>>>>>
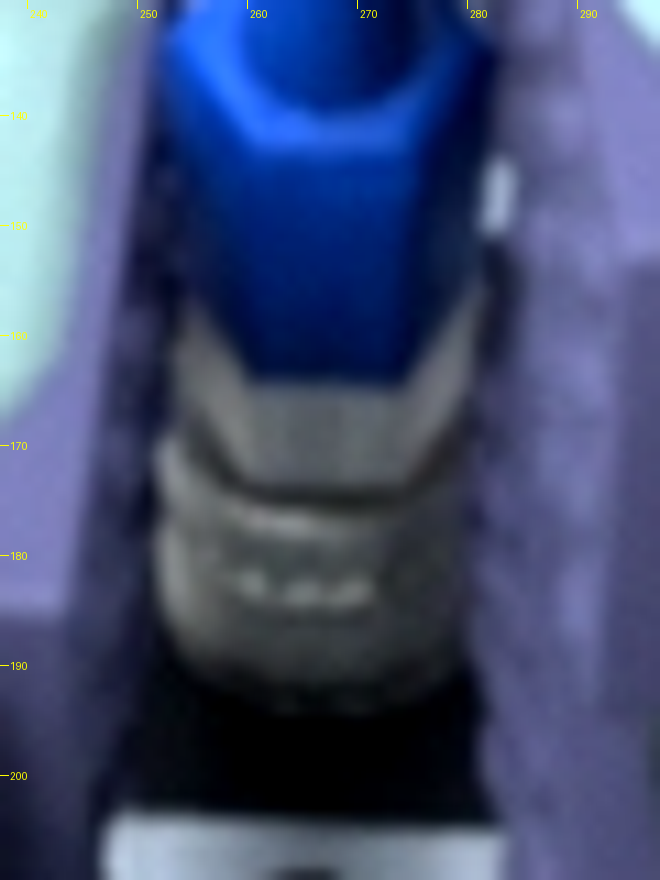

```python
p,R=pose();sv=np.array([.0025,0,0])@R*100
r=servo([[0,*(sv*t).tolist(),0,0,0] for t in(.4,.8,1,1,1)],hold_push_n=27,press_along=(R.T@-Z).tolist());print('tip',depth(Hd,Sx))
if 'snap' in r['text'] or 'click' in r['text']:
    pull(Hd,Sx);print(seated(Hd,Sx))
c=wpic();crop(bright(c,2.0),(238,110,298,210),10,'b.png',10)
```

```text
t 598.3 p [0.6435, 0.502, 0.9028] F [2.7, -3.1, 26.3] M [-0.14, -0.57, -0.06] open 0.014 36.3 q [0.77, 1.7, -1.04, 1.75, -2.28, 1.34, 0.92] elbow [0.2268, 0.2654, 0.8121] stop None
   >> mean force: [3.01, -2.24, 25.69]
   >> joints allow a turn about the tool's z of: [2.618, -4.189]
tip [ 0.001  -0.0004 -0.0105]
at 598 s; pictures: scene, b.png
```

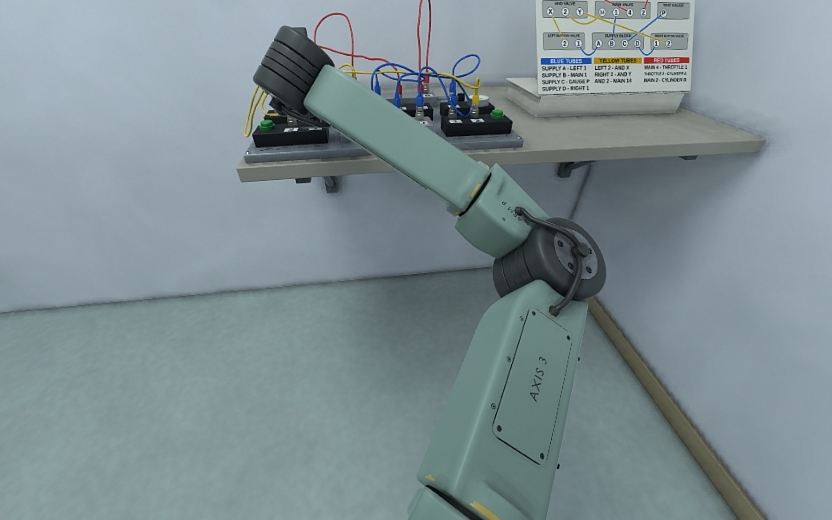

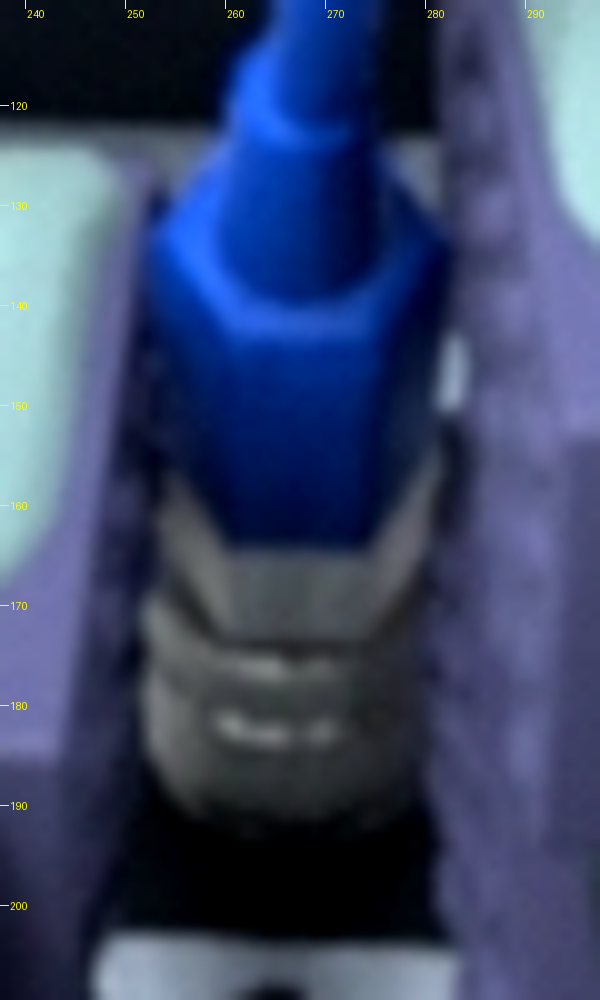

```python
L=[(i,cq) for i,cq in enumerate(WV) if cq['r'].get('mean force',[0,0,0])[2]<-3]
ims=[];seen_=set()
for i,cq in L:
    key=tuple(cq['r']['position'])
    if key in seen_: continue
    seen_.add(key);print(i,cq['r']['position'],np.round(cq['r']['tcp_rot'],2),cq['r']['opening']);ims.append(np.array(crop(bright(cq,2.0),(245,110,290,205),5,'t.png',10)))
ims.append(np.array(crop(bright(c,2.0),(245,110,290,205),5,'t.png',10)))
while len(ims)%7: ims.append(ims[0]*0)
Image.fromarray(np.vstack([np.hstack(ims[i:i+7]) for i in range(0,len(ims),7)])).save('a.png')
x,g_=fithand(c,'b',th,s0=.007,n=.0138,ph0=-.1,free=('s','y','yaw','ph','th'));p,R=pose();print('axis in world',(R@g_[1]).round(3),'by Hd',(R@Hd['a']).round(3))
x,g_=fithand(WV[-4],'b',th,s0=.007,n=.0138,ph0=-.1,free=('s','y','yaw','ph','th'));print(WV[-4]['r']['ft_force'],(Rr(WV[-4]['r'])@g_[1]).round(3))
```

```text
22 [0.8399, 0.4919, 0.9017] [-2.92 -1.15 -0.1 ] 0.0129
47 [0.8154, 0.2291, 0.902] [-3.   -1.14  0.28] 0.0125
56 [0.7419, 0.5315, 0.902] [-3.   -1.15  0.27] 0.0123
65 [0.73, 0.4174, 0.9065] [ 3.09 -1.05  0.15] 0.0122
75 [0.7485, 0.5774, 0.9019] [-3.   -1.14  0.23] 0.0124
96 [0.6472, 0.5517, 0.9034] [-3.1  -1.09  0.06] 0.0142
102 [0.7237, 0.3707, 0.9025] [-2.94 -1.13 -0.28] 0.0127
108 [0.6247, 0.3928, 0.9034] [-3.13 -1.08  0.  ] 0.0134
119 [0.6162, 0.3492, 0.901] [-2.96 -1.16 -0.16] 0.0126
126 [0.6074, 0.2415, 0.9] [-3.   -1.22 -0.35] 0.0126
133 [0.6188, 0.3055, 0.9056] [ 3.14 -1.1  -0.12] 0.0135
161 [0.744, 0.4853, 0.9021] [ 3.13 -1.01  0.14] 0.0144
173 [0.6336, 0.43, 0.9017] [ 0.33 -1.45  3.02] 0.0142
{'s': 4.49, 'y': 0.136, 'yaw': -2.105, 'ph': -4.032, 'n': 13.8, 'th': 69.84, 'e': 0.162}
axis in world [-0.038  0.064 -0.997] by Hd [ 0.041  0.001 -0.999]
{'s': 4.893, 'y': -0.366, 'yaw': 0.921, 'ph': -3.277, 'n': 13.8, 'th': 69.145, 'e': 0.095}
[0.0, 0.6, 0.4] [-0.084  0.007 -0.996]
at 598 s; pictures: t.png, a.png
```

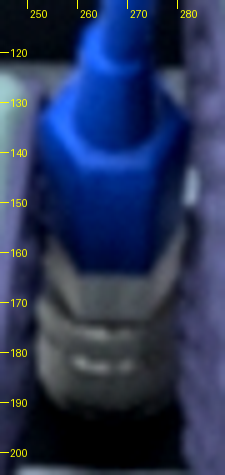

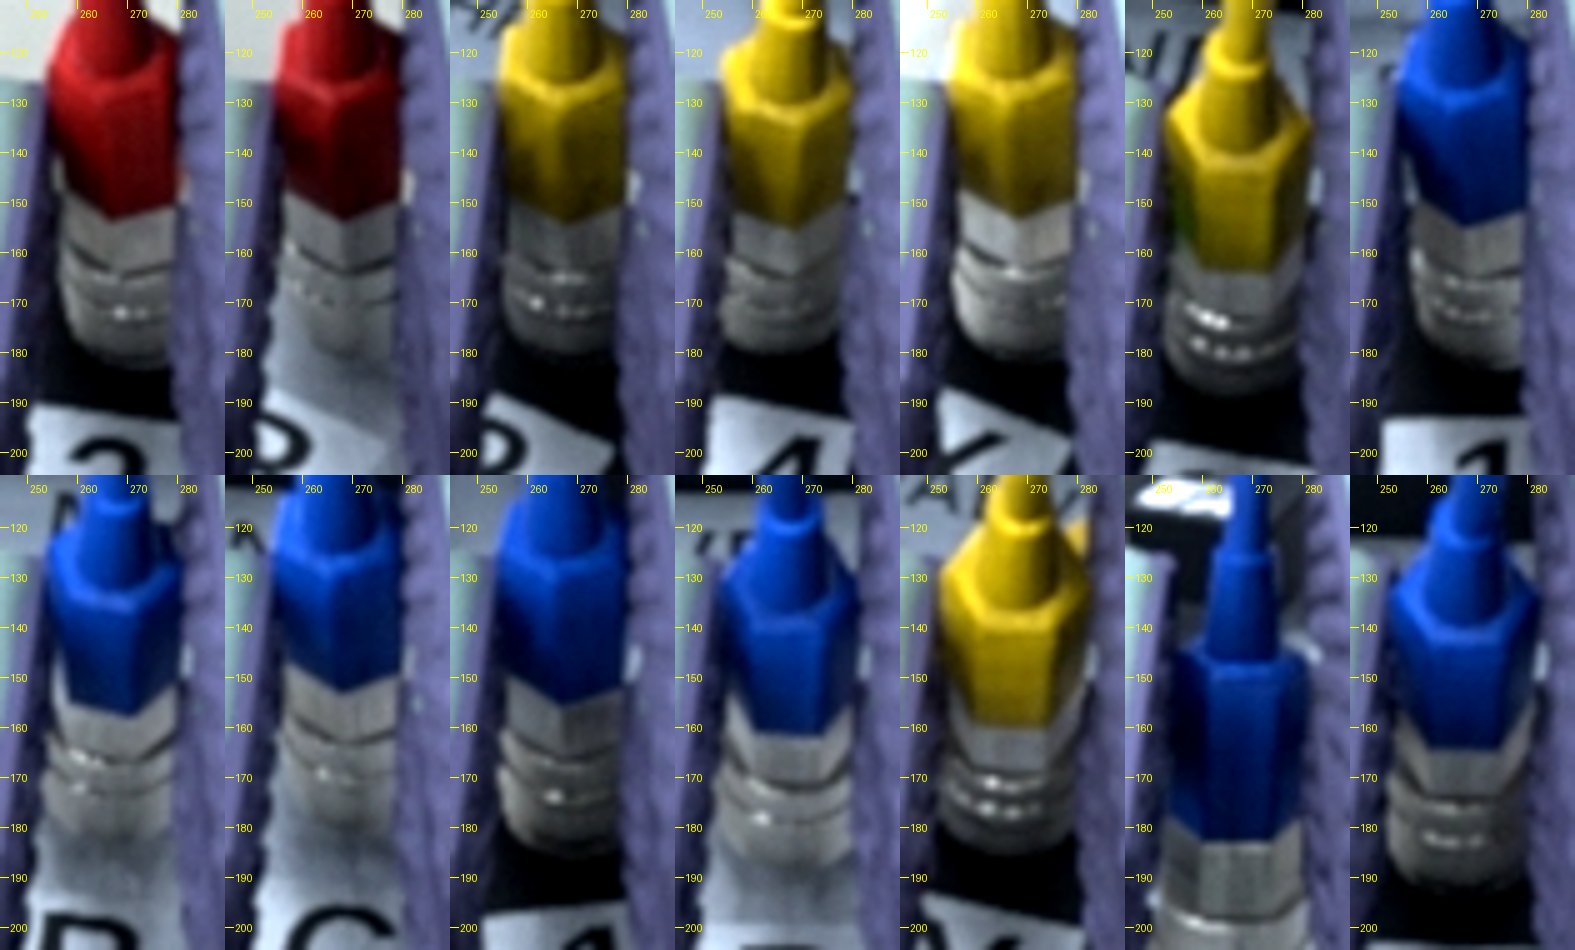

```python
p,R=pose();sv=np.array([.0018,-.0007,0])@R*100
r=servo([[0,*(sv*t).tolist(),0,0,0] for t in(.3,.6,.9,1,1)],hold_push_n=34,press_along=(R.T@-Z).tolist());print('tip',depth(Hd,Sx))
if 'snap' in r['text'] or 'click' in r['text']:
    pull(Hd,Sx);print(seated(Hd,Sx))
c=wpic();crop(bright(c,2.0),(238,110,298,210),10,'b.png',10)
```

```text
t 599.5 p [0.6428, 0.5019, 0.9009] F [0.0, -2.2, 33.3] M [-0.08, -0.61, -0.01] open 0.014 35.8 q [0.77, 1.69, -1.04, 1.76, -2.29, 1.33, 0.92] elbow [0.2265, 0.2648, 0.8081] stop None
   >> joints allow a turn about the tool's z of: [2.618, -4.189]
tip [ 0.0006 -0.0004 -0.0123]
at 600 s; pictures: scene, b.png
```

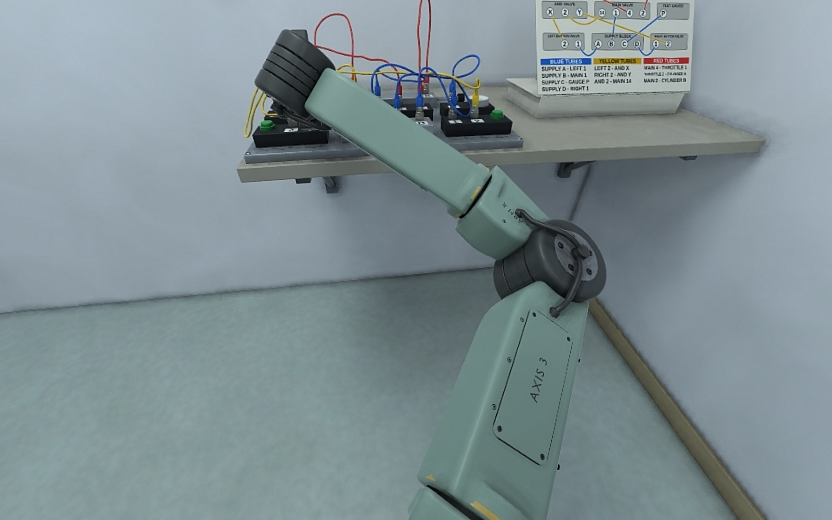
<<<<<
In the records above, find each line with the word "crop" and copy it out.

c=wpic();crop(bright(c,2.0),(238,110,298,210),10,'b.png',10)
    seen_.add(key);print(i,cq['r']['position'],np.round(cq['r']['tcp_rot'],2),cq['r']['opening']);ims.append(np.array(crop(bright(cq,2.0),(245,110,290,205),5,'t.png',10)))
ims.append(np.array(crop(bright(c,2.0),(245,110,290,205),5,'t.png',10)))
c=wpic();crop(bright(c,2.0),(238,110,298,210),10,'b.png',10)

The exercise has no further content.